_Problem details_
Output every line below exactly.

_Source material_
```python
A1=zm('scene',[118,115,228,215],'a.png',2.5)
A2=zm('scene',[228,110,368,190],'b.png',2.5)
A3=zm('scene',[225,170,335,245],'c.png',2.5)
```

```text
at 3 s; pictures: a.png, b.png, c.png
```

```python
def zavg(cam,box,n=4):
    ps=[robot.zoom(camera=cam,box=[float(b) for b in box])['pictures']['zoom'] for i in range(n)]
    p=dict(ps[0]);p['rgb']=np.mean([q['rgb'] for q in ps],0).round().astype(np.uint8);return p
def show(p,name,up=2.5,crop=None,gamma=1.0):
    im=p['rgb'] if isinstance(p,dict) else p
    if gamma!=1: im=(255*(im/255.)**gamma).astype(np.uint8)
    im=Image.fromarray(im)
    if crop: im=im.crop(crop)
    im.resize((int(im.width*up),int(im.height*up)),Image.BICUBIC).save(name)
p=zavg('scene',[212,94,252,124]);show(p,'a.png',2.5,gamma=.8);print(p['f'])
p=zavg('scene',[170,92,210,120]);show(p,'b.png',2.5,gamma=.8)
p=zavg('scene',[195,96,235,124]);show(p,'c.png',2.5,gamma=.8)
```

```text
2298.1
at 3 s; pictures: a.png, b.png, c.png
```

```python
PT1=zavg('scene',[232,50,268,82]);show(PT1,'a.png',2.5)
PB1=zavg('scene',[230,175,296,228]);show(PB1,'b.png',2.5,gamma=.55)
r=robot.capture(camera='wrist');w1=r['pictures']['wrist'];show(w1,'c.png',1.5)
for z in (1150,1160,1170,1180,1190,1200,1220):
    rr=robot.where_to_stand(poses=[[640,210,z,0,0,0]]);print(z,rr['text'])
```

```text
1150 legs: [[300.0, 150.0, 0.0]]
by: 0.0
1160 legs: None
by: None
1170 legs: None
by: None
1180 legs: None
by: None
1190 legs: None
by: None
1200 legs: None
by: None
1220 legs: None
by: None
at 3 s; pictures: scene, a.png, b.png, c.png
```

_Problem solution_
```python
A1=zm('scene',[118,115,228,215],'a.png',2.5)
A2=zm('scene',[228,110,368,190],'b.png',2.5)
A3=zm('scene',[225,170,335,245],'c.png',2.5)
```

```text
at 3 s; pictures: a.png, b.png, c.png
```

```python
def zavg(cam,box,n=4):
    ps=[robot.zoom(camera=cam,box=[float(b) for b in box])['pictures']['zoom'] for i in range(n)]
    p=dict(ps[0]);p['rgb']=np.mean([q['rgb'] for q in ps],0).round().astype(np.uint8);return p
def show(p,name,up=2.5,crop=None,gamma=1.0):
    im=p['rgb'] if isinstance(p,dict) else p
    if gamma!=1: im=(255*(im/255.)**gamma).astype(np.uint8)
    im=Image.fromarray(im)
    if crop: im=im.crop(crop)
    im.resize((int(im.width*up),int(im.height*up)),Image.BICUBIC).save(name)
p=zavg('scene',[212,94,252,124]);show(p,'a.png',2.5,gamma=.8);print(p['f'])
p=zavg('scene',[170,92,210,120]);show(p,'b.png',2.5,gamma=.8)
p=zavg('scene',[195,96,235,124]);show(p,'c.png',2.5,gamma=.8)
```

```text
2298.1
at 3 s; pictures: a.png, b.png, c.png
```

```python
PT1=zavg('scene',[232,50,268,82]);show(PT1,'a.png',2.5)
PB1=zavg('scene',[230,175,296,228]);show(PB1,'b.png',2.5,gamma=.55)
r=robot.capture(camera='wrist');w1=r['pictures']['wrist'];show(w1,'c.png',1.5)
for z in (1150,1160,1170,1180,1190,1200,1220):
    rr=robot.where_to_stand(poses=[[640,210,z,0,0,0]]);print(z,rr['text'])
```

```text
1150 legs: [[300.0, 150.0, 0.0]]
by: 0.0
1160 legs: None
by: None
1170 legs: None
by: None
1180 legs: None
by: None
1190 legs: None
by: None
1200 legs: None
by: None
1220 legs: None
by: None
at 3 s; pictures: scene, a.png, b.png, c.png
```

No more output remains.